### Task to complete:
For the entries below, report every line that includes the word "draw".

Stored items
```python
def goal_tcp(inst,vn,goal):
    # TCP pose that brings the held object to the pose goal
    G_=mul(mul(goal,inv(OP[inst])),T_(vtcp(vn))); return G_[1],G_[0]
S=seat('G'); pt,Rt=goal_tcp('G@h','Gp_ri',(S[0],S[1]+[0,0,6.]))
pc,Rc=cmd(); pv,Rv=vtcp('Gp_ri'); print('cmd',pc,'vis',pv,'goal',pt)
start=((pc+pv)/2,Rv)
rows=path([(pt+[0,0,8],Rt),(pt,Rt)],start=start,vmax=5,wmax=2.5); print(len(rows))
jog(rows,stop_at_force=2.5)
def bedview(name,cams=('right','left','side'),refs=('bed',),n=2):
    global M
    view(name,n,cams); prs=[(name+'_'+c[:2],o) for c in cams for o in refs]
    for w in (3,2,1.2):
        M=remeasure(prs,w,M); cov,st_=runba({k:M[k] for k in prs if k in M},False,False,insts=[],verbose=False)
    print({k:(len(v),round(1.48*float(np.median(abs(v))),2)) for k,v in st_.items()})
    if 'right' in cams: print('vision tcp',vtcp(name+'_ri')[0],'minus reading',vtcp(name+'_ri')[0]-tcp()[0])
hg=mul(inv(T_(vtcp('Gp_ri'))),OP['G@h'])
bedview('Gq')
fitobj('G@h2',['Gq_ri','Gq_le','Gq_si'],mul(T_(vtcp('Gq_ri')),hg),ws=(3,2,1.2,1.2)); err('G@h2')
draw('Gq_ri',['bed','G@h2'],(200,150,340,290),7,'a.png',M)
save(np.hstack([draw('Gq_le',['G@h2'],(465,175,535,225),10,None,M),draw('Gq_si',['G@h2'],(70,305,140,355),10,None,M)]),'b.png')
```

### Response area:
draw('Gq_ri',['bed','G@h2'],(200,150,340,290),7,'a.png',M)
save(np.hstack([draw('Gq_le',['G@h2'],(465,175,535,225),10,None,M),draw('Gq_si',['G@h2'],(70,305,140,355),10,None,M)]),'b.png')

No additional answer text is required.